O trabalho escravo no Brasil contemporâneo
Enviada em 22/09/2020
O trabalho escravo acompanhou a civilização humana desde a antiguidade e se fundamentou sobre diferentes perspectivas em face de cada cultura, seja a escravidão formada por prisioneiros de guerra, seja movida por questões raciais. Por outro lado, as legislações atuais, baseadas nos princípios fundamentais dos Direitos Humanos, torna crime o uso do trabalho análogo à escravo, mas, na contramão dessa garantia, tal mão de obra ainda é utilizada, inclusive no Brasil. Nesse contexto, as condições socioeconômicas, flexibilização das leis trabalhistas, bem como o enfraquecimento das fiscalizações favorecem a persistência desse cenário no país.
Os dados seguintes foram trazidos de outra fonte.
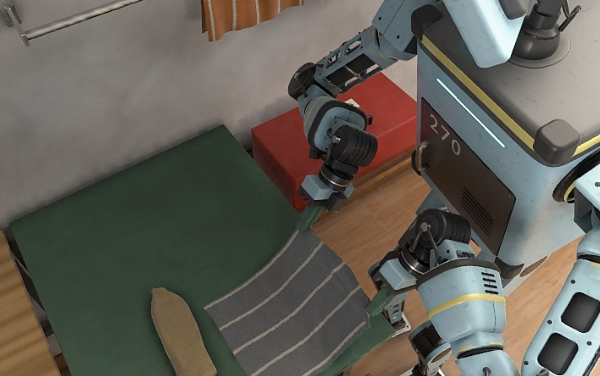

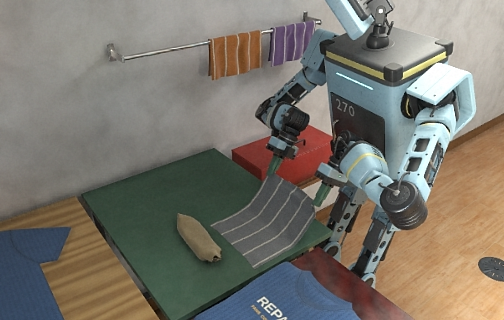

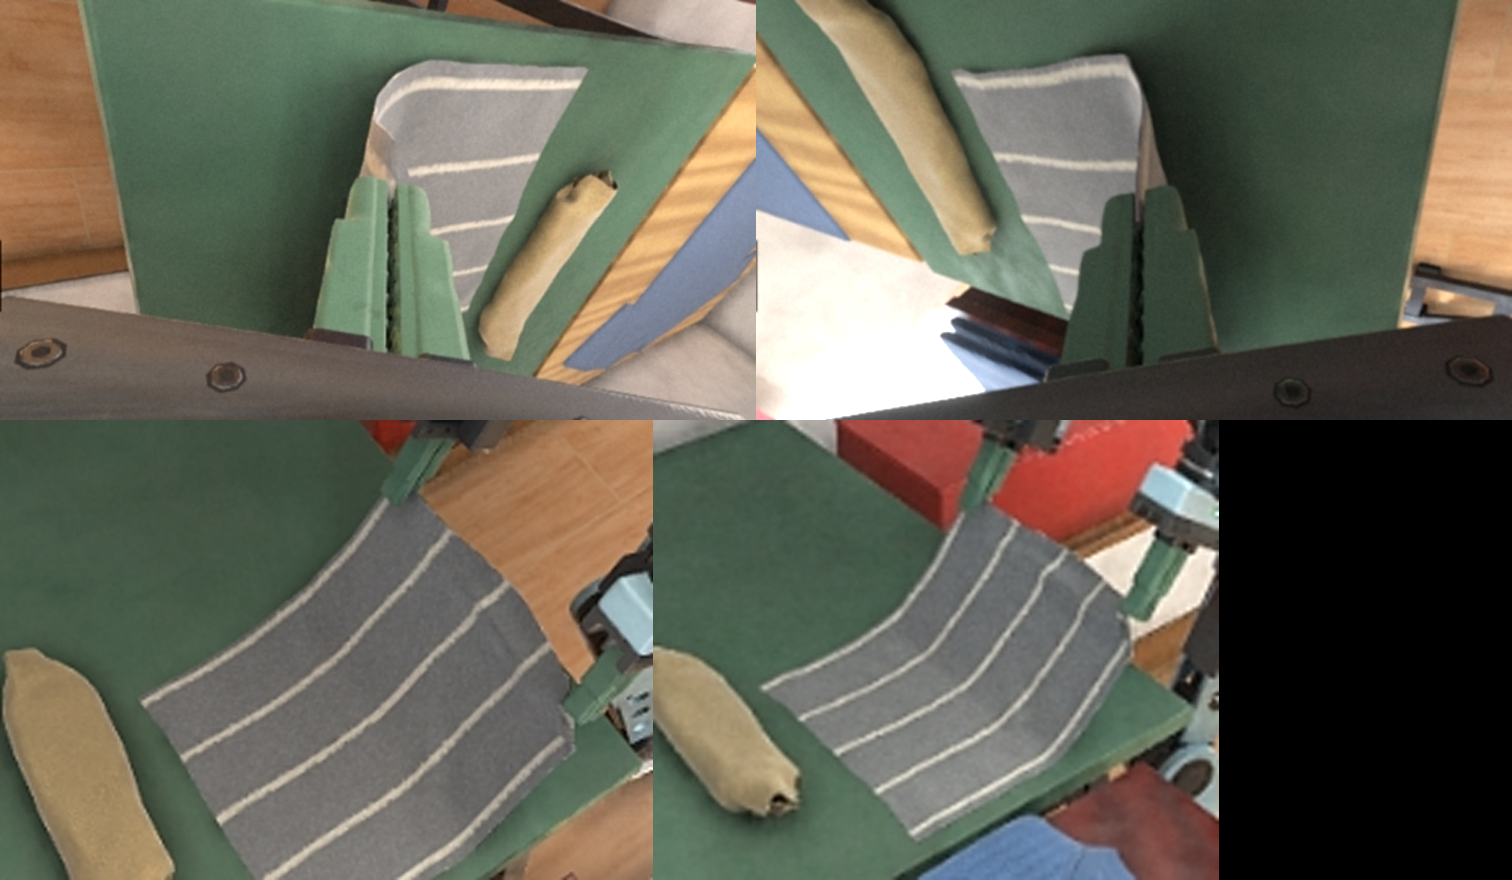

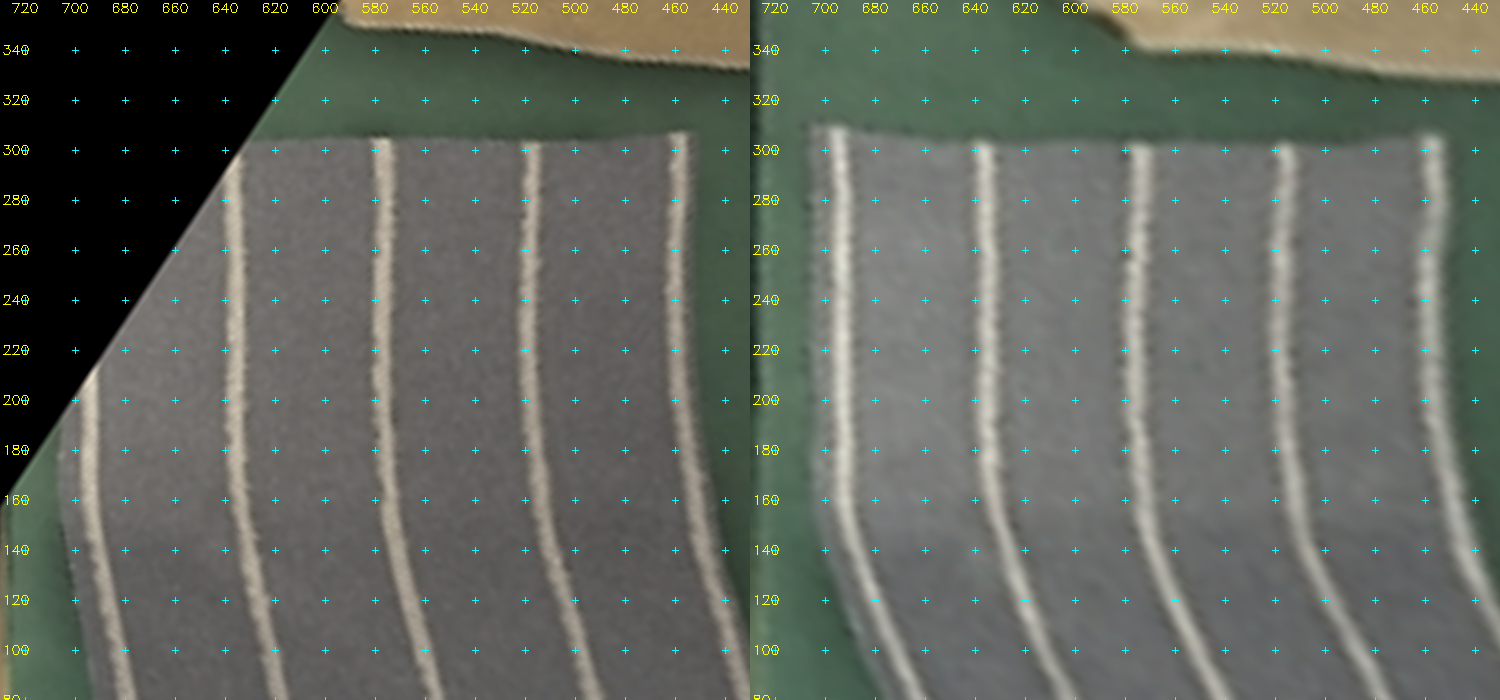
Em primeiro plano, é válido ressaltar que a desigualdade social latente no Brasil fundamenta a subordinação ao trabalho análogo ao escravo, haja vista que, segundo dados do Observatório Digital do Trabalho, dos cerca de 45 mil trabalhadores resgatados entre 2003 e 2018, setenta por cento tinham baixa ou nenhuma escolaridade. Nesse viés, a inacessibilidade ao trabalho digno e assegurado por direitos laborais, além da escassez de informação sobre os direitos trabalhistas por parte da população iletrada, expõem esses indivíduos a circunstâncias degradantes em vários estados do Brasil. Logo, não há dúvidas de que as disparidades sociais perpetuam a exploração do trabalho humano no país.
Somado a isso, ainda se presencia a regressão dos direitos laborais, iniciada com Reforma Trabalhista em 2017. Nessa esteira, o processo de flexibilização das leis pode facilitar a sujeição de indivíduos desamparados ao trabalho análogo à escravidão, já que, por não ter perspectivas melhores, as vítimas são alienadas pelos empregadores e se submetem a condições desumanas nos ambientes de trabalho. Tal análise pode ser observada sob o pensamento do sociólogo Emile Durkheim em seu conceito de Anomia, ao afirmar que a ausência das instituições é nociva á sociedade, onde pode-se, com isso, instalar-se o completo caos. Nesse panorama, a minimização das leis e, por consequência, da fiscalização reforça a exploração de trabalhadores e traz sérios danos sociais e econômicos ao país.
Sob tal ótica, deve-se enfatizar mudanças na conjuntura vigente. Para tanto, é necessário que a União, junto ao Ministério da Cidadania e aos governos estaduais, realize programas educativos contra a exploração do trabalho em áreas marginalizadas, por intermédio de fóruns periódicos de servidores sociais e profissionais do direito trabalhista, com o objetivo de esclarecer a população desassistida acerca de seus direitos. Ademais, o Ministério do Trabalho e órgãos públicos de fiscalização trabalhista devem reforçar as fiscalizações, por meio da formação de equipes especializadas e com aparato militar, que irão intervir caso comprovem a exploração de trabalhadores no local, com o fito de fomentar o cumprimento da lei nesses casos. Dessa forma, será possível estimular plena dignidade no Brasil.